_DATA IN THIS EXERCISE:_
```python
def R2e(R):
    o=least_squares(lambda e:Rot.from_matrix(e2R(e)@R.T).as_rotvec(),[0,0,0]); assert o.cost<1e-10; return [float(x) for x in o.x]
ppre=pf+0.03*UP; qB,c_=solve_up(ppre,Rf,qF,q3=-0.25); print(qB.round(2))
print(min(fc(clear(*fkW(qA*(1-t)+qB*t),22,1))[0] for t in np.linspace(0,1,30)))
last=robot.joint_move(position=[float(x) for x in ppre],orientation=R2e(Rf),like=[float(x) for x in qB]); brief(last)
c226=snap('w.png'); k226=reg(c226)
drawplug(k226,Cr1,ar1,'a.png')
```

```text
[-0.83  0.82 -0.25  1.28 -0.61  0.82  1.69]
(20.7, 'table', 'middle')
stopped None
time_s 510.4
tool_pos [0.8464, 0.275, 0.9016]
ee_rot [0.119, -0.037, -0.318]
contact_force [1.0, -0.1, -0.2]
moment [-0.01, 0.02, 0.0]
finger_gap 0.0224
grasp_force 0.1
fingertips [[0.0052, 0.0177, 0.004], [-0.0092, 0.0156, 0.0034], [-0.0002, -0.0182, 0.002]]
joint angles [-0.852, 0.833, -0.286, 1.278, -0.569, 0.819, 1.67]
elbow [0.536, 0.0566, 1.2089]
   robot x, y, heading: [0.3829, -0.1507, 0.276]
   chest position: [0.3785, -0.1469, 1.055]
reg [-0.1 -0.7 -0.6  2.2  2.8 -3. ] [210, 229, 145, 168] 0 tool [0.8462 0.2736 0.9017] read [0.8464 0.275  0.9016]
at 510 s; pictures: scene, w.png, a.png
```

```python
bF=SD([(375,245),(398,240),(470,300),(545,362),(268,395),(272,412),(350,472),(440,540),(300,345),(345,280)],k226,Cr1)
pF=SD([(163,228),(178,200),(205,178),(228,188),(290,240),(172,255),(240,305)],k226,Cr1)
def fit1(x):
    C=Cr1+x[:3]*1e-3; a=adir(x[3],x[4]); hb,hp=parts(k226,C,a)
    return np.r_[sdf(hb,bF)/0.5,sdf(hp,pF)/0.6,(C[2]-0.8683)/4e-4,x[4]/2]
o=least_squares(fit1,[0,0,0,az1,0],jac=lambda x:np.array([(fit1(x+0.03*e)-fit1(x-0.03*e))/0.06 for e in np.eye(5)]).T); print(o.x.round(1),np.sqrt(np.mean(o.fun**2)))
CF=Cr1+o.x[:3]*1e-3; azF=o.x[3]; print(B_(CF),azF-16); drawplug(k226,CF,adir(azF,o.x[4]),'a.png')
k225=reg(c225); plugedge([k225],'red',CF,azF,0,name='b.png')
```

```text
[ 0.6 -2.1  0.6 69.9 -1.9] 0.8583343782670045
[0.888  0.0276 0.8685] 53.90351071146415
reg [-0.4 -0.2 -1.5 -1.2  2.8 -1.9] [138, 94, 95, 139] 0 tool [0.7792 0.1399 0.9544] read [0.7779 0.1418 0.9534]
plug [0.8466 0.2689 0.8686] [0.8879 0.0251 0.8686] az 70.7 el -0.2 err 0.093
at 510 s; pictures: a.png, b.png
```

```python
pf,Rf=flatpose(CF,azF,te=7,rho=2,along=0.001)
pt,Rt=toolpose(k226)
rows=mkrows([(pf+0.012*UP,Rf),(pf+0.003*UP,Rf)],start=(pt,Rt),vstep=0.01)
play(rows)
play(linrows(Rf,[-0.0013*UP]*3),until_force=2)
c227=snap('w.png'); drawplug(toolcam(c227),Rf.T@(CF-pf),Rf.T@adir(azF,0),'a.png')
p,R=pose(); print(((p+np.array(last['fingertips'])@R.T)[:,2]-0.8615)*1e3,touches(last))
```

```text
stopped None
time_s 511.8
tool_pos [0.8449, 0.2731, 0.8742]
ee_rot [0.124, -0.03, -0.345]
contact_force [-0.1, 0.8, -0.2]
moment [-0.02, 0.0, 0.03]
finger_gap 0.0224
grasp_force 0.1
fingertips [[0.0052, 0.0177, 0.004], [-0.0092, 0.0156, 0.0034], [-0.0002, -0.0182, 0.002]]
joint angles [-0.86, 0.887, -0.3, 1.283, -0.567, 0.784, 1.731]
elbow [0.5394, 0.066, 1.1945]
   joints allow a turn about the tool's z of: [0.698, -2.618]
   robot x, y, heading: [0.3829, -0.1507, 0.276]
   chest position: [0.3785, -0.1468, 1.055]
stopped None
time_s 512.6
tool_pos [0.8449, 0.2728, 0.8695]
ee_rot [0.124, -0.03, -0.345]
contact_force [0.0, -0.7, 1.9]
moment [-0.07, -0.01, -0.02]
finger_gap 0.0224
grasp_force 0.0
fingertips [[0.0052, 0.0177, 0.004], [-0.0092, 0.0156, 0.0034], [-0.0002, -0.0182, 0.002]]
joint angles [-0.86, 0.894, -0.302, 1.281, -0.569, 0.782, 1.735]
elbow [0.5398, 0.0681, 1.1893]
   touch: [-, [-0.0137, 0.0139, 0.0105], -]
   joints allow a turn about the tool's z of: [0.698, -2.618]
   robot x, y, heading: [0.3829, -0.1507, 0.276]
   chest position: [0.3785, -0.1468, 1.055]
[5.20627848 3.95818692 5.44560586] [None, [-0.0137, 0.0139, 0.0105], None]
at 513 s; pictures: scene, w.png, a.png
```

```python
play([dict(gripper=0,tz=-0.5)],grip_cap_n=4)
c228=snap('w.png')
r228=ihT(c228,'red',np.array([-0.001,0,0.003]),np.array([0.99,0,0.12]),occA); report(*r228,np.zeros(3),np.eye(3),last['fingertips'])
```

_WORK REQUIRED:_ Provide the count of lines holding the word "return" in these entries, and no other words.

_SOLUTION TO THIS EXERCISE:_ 2